Technology: Traveling Abroad with Technology

Before you travel abroad with technology assets, be aware of the risks and take the necessary precautions to increase security.

 This is the fourth in a series of articles on information security. The first article in the series dealt with Simple Steps to Help Keep Your Data Safe and was followed by Thoughts on the Rise of Tablet Computing and the associated security concerns. The third article covered Keeping and Using Sensitive Customer Information and ways to keep it secure. This article is a follow-up to the prior discussion on traveling with technology assets, especially abroad. 

As more and more companies continue to expand their global presence, lawyers are often called upon to travel internationally to negotiate and otherwise support these business transactions. Similarly to traveling domestically, there are certain basic things that all lawyers and other employees of companies can do to help keep technology assets and sensitive company information secure. However, international travel presents its own challenges with respect to information security.

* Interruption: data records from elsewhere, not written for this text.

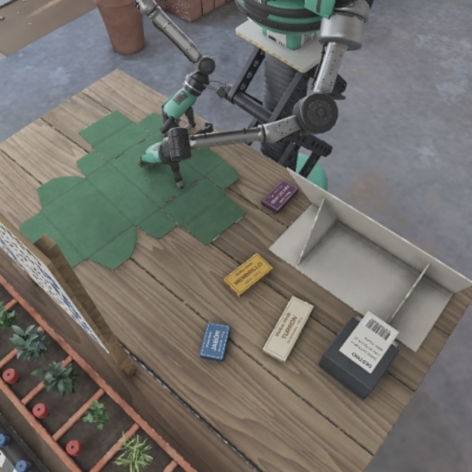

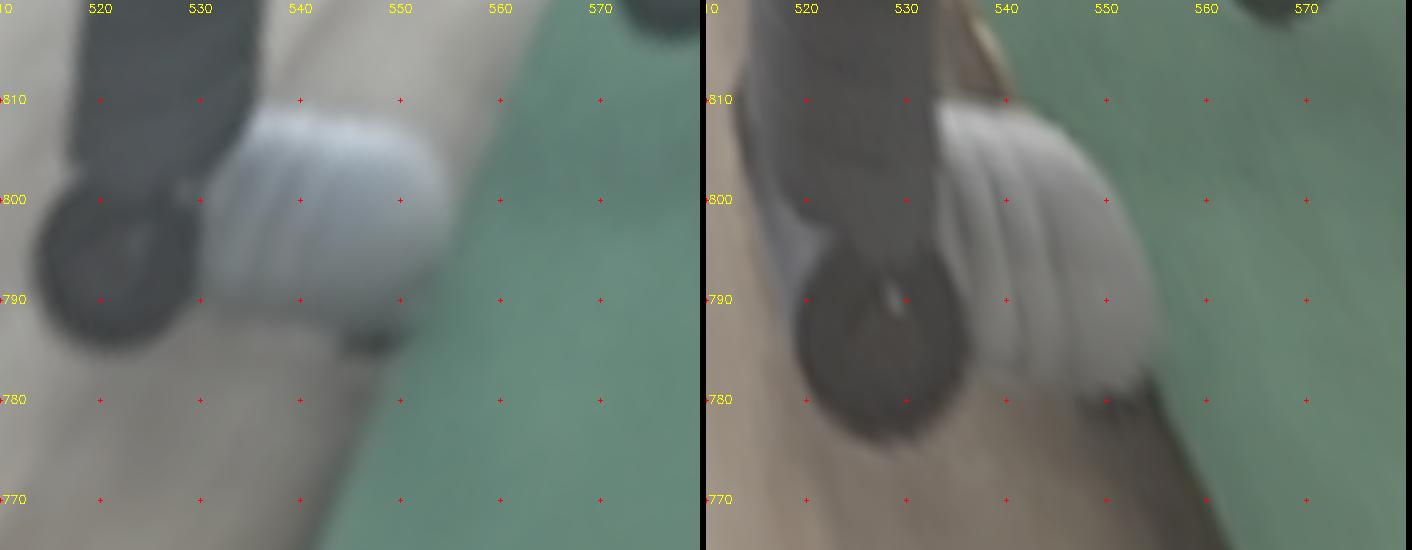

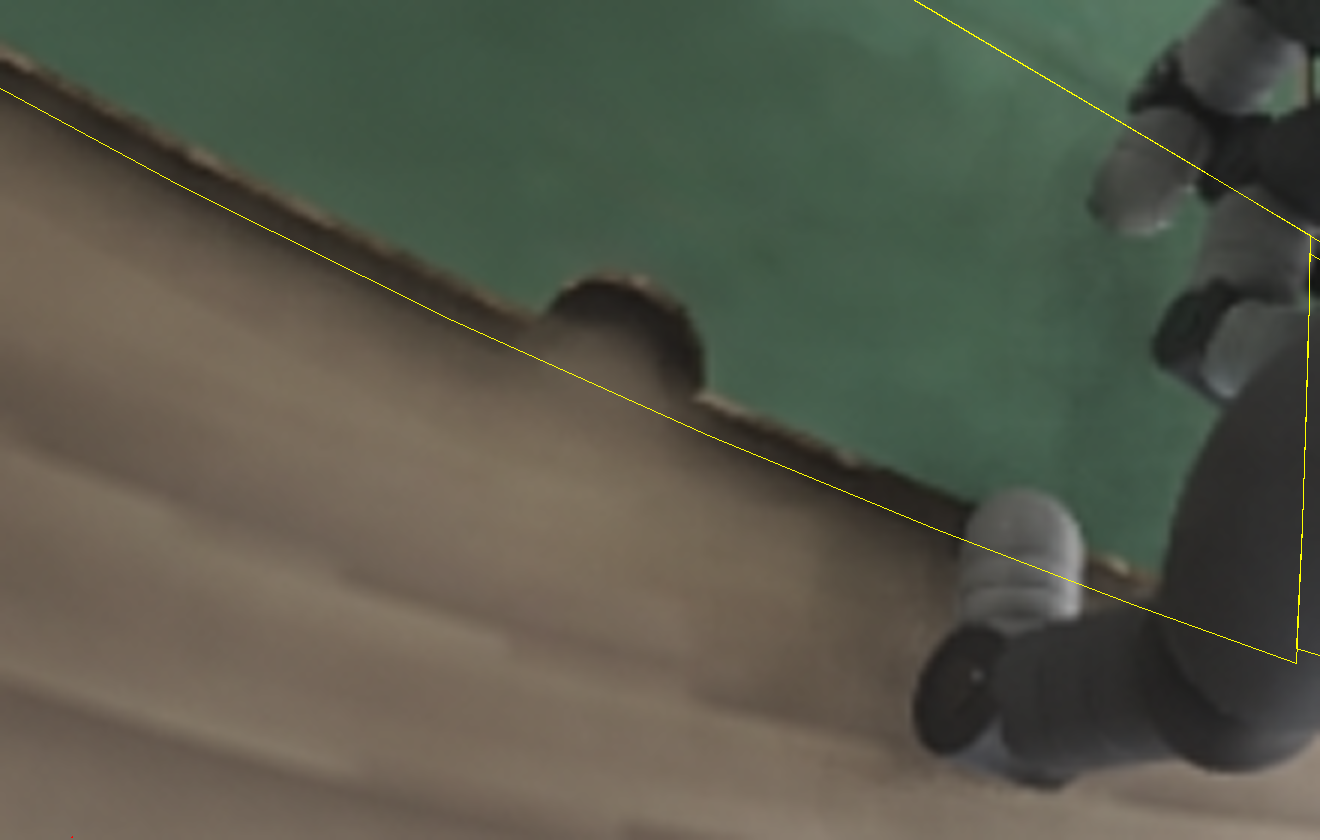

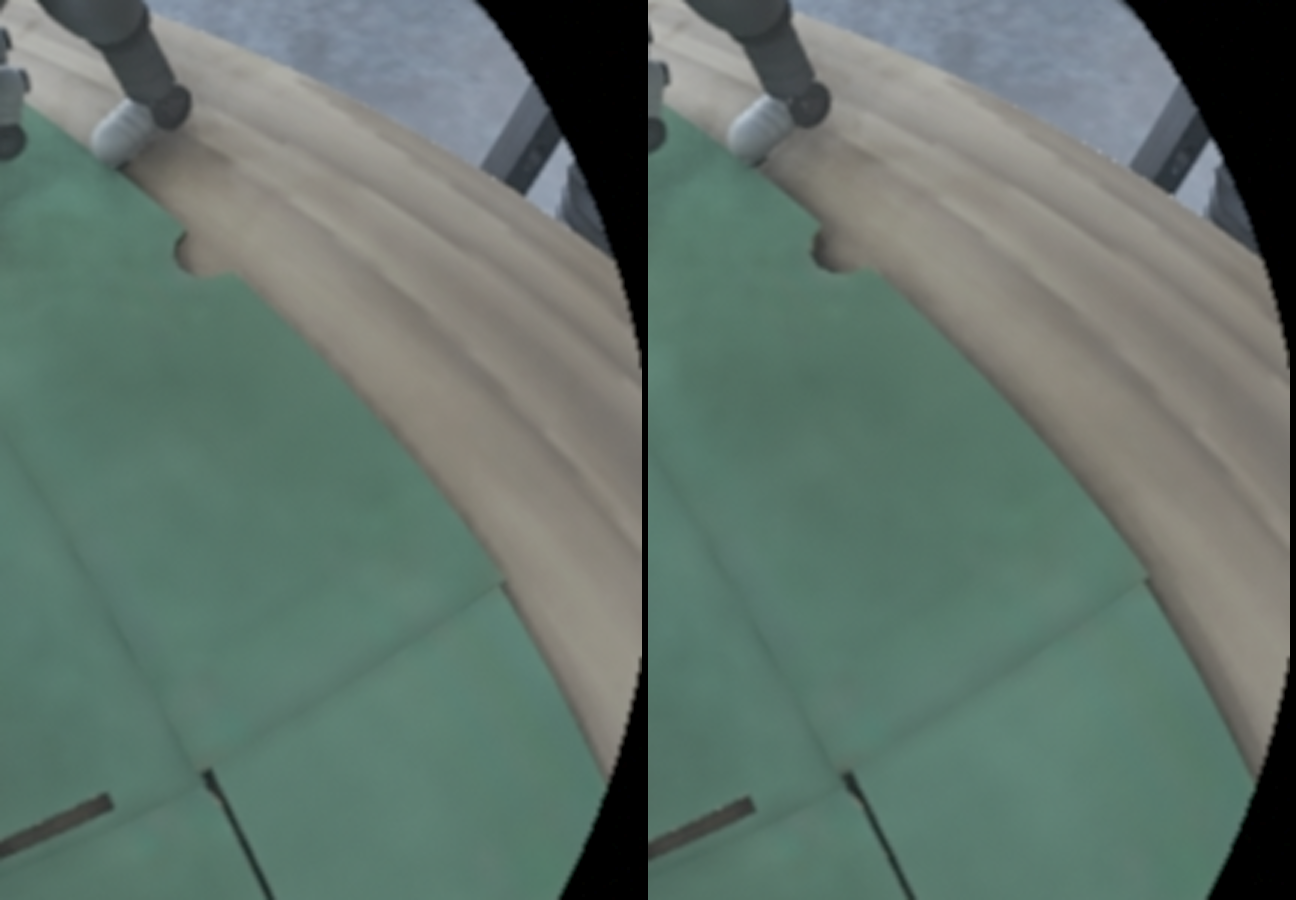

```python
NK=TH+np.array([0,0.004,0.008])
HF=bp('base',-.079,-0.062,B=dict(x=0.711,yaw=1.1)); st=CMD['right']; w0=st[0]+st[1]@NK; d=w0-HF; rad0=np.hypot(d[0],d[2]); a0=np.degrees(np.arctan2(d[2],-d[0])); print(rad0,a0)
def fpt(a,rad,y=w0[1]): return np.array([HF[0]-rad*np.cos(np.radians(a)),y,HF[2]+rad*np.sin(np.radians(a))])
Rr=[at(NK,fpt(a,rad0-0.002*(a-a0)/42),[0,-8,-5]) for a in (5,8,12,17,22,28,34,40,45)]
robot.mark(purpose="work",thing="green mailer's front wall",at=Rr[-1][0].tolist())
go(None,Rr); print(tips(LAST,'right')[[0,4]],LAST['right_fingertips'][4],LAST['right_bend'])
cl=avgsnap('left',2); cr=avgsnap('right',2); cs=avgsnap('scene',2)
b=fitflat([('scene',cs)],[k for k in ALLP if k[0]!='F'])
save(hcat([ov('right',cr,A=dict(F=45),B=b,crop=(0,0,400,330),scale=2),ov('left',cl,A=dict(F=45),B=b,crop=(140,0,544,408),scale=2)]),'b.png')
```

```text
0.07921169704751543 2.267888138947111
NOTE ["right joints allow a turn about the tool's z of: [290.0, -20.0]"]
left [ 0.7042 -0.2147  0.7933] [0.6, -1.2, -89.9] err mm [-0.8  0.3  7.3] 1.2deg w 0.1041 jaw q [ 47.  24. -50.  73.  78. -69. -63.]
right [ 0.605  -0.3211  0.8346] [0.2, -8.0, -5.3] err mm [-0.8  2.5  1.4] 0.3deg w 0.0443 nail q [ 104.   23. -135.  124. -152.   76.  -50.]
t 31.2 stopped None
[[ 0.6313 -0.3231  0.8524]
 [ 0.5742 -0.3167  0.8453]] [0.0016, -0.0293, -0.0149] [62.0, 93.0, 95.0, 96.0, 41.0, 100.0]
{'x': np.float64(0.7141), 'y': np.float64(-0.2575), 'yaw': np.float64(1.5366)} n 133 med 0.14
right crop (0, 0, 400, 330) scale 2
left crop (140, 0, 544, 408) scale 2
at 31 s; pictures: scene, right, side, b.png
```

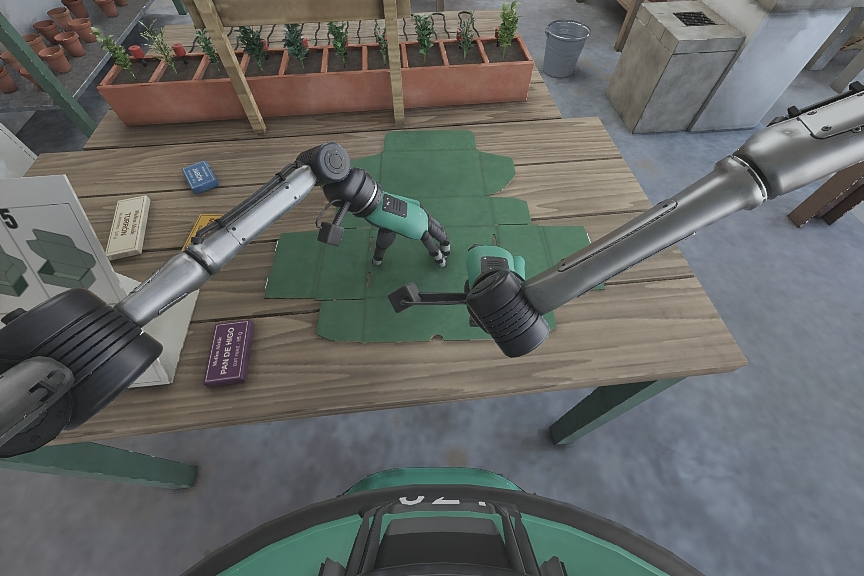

International Destinations

It is well known that certain countries present a heightened risk with respect to information security, particularly in very sensitive transactions and negotiations. As such, lawyers should be extremely vigilant when traveling with their laptops or other communication devices such as smartphones, as these usually contains a treasure trove of information regarding the company’s position with respect to transactions and negotiations. 

Additionally, lawyers should always remember that some of the information contained on these devices may be privileged. In light of these increased sensitivities, there are certain basic things that a traveler can do in order to minimize the risk associated with unintended data loss or theft. 

These precautions include, but are not limited to:

  • Never leave your laptop or your smart phone unattended. This includes never locking your laptop or your smartphone in your hotel safe. It is well know that in-room safes can be accessed by hotel staff with the end result being access to your technology devices by unknown actors.
  • The same applies for hotel lockboxes and hotel safes in the lobby. These also can be accessed at any time by hotel personnel or by foreign intelligence operators and provide no security for your technology devices.
  • If you must take a laptop when traveling, always use encryption to protect sensitive files and perform regular backups to ensure that you suffer no loss of vital information in case of theft. 
  • Always install some form of remote wiping software on your laptop and smartphone.
  • Do not use hotel Wi-Fi or other Wi-Fi access points to receive or transmit data. These Wi-Fi points are notorious for data theft and present an easy avenue for malicious actors to intercept your data and/or other transmissions.  

The best course of action is to take as little sensitive information as possible when traveling overseas. As stated previously, all technology assets should remain in your possession at all times. This includes any other types of media such as flash drives or other computer disks.

At the U.S. Border

While information security is usually a top concern when traveling overseas, it is worth noting that data loss or theft can occur at the U.S. border. Very few business travelers are aware that the agencies of the Department of Homeland Security have the right to search and seize laptops and other electronic devices at the nation’s border.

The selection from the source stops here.